Re: fototerapia w domu

: 27 mar 2013, o 22:18
autor: psora_sis
Naświetlam przez około minutę każdą zmianę 5 dni w tygodniu. Dodatkowo raz dziennie smaruję się COCOISem. Po prawie dwóch tygodniach zauważam poprawę - łuska prawie zeszła, plamy jakby bledną. Olewam dermatologów, sterydy i dziwne kliniki. Widzę światełko w tunelu:)

Re: fototerapia w domu

: 13 kwie 2013, o 10:09
autor: Agnes07
Witam!
Zastanawiam się też nad zakupem tej lampy, tylko nie wiem czy zda ona egzamin w moim przypadku. Nie mam dużych zmian, tylko drobne zmiany na różnych częściach ciała (nogi, ręce, tułów). Zastanawiam się jak opalać te zmiany, rozsiane w wielu miejscach :) Jaki jest zasięg tej lampy? Czy przykładowo przy jednym naświetlaniu obejmie całe podudzie??? Ma ktoś takie doświadczenia? Będę wdzięczna z odpowiedź :)
Mi lamy pomagają najbardziej! Chodziłam już na nie nie raz i zawsze pomagało, wszystko schodziło na kilka miesięcy! NA PUVA też kiedyś chodziłam ale wtedy trzema łykać tabletki, które niszczą wątrobę. Niestety najbliższe lamy mam 30km od siebie i praca utrudnia dojazdy, tu uciążliwe. Chciałabym w domu spróbować.
Pozdrawiam! :)

Re: fototerapia w domu

: 13 kwie 2013, o 10:29
autor: Basieńka44
Zastanawiam się też nad zakupem tej lampy, tylko nie wiem czy zda ona egzamin w moim przypadku.
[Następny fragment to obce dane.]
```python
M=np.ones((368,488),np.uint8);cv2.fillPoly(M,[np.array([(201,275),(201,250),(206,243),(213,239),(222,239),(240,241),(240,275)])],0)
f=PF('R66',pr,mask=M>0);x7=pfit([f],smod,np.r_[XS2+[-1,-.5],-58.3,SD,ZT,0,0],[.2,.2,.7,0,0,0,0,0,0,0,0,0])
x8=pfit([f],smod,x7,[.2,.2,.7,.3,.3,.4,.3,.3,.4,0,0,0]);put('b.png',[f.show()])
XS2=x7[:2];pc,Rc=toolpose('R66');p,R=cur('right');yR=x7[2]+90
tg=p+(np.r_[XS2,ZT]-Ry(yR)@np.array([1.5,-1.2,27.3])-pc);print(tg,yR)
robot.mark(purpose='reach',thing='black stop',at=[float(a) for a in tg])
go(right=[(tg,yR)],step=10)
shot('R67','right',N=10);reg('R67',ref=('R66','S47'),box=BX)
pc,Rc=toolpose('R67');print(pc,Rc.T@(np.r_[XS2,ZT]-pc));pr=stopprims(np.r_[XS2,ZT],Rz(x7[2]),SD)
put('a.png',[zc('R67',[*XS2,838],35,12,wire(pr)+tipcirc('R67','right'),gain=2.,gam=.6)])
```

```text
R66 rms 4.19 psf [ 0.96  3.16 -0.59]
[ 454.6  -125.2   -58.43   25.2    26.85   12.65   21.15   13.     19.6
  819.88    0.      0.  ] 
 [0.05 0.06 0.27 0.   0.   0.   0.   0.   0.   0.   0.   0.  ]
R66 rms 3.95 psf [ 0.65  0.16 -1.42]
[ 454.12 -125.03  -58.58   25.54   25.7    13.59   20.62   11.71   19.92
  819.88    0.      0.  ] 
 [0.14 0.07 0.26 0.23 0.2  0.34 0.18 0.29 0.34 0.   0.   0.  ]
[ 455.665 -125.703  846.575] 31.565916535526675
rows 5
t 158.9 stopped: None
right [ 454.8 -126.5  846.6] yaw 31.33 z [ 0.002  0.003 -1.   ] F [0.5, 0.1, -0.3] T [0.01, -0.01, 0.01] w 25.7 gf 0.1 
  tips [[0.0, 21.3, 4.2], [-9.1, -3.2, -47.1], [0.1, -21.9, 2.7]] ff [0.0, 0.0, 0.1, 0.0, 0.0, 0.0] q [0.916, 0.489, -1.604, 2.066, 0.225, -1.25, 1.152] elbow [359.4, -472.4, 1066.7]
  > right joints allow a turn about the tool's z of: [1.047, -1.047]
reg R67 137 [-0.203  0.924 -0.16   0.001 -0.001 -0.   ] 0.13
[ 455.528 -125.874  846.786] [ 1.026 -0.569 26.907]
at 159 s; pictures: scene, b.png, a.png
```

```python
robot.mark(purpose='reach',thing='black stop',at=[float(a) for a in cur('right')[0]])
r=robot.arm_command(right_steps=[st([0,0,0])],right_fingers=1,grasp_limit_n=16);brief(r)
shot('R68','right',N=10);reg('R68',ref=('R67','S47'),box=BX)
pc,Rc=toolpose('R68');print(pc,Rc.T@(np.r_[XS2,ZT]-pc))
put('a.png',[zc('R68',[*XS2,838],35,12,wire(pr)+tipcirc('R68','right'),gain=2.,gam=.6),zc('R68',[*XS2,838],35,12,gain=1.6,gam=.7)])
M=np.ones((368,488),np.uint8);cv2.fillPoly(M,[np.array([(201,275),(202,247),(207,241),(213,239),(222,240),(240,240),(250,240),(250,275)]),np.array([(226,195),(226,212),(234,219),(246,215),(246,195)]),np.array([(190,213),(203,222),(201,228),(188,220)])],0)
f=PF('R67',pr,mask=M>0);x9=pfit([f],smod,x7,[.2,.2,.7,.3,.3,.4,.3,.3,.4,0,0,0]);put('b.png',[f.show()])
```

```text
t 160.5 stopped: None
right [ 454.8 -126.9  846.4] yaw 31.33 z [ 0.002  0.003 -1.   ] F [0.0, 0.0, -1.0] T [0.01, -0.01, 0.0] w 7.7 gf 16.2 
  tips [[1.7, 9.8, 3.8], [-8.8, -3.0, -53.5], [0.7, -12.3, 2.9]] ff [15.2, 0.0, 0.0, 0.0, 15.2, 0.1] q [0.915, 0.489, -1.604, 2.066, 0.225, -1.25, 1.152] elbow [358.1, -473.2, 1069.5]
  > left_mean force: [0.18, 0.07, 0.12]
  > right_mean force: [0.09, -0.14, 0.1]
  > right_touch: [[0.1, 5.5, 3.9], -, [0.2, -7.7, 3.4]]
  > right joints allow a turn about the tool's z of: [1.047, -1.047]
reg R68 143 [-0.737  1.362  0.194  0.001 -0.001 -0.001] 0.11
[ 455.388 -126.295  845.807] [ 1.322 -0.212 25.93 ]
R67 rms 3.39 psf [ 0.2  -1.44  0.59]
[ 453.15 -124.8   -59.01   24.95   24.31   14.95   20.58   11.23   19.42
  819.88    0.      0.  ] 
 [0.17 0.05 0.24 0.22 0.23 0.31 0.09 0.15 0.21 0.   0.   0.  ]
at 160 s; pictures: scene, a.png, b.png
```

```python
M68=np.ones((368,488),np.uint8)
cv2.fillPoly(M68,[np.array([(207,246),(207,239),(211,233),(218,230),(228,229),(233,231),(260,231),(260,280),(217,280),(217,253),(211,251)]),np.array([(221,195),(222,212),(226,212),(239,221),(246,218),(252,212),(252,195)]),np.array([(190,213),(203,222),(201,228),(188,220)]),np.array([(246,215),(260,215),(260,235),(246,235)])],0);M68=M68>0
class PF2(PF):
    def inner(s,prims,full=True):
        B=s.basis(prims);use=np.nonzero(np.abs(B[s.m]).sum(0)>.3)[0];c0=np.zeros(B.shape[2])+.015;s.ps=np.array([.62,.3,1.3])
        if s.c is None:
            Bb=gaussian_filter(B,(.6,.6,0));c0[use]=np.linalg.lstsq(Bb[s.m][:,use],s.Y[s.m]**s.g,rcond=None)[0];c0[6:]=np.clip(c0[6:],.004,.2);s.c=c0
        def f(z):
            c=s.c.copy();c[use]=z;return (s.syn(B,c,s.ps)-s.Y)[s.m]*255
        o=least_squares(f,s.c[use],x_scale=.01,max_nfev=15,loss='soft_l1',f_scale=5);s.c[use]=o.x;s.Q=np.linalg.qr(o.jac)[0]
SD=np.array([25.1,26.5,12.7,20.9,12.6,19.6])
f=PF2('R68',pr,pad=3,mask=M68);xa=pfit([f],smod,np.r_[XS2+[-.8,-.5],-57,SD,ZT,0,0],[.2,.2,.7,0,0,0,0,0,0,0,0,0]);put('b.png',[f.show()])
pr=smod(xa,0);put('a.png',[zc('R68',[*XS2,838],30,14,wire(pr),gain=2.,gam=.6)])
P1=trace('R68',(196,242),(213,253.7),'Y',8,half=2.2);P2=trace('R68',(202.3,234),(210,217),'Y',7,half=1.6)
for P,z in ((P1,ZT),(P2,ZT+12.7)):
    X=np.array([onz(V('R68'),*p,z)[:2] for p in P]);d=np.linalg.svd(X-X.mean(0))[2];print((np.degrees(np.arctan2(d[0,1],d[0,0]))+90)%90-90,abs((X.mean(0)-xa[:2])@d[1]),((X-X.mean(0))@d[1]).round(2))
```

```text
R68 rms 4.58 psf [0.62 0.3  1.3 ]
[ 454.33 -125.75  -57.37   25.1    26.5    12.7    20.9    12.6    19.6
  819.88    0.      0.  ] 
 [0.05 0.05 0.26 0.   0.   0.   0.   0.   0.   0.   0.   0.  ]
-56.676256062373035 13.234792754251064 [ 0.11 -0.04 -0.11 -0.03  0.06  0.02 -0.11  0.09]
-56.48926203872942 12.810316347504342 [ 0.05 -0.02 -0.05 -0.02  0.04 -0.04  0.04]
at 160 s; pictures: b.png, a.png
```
Nie mam dużych zmian, tylko drobne zmiany na różnych częściach ciała (nogi, ręce, tułów)
Na lampach się nie znam bo nie mogę stosować
ale na takie drobne zmiany rozsiane wszędzie bardzo dobrze działają kąpiele w soli i oleju
torebka soli i 3 łyżki oleju
wystarczą 2 tygodniowo ale może być o co dzien :D
a przy naświetlaniu czy opalaniu to super sprawa bo natłuszcza dobrze skóre :)

Re: fototerapia w domu

: 13 kwie 2013, o 21:49
autor: psora_sis
Zasięg lampy nie jest duży, ale kobiece podudzie może i obejmie:) Ja też mam zmiany rozsiane po całym ciele. Staram się naświetlać te części ciała po kolei po jednej minucie. Co wieczór schodzi kilkanaście minut ale za to nie muszę nigdzie jeździć i łykać tego dziadostwa. Niemniej jednak lampy w szpitalu są mocniejsze i na pewno działają szybciej.

Re: fototerapia w domu

: 13 kwie 2013, o 23:42
autor: Agnes07
Dziękuję wam za odpowiedź. :)
Basieńko, czy dajesz zwykłą sól kuchenną??? I zwykły olej???

psora_sis mam podobną wizję, że będę tak po kawałku się opalać :) I mam nadzieję że moje podudzie się zmieści na raz hehe :D
Podobno można kupić mocniejszą żarówkę hmm :surprised:

Re: fototerapia w domu

: 14 kwie 2013, o 00:12
autor: Basieńka44
Dziękuję wam za odpowiedź.
Basieńko, czy dajesz zwykłą sól kuchenną??? I zwykły olej???
zwykłą sól a olej z pestek winogron najlepiej u mnie się sprawdza
ale jak nie mam daje i zwykły

Re: fototerapia w domu

: 26 paź 2013, o 23:26
autor: etranger
HEJ!WITAM WSZYSTKICH!!!U KAŻDEGO TA CHOROBA JEST INNA!!!PISZĘ BO MI TA LAMPA POMAGA!!!TOBIE NIE MUSI!!!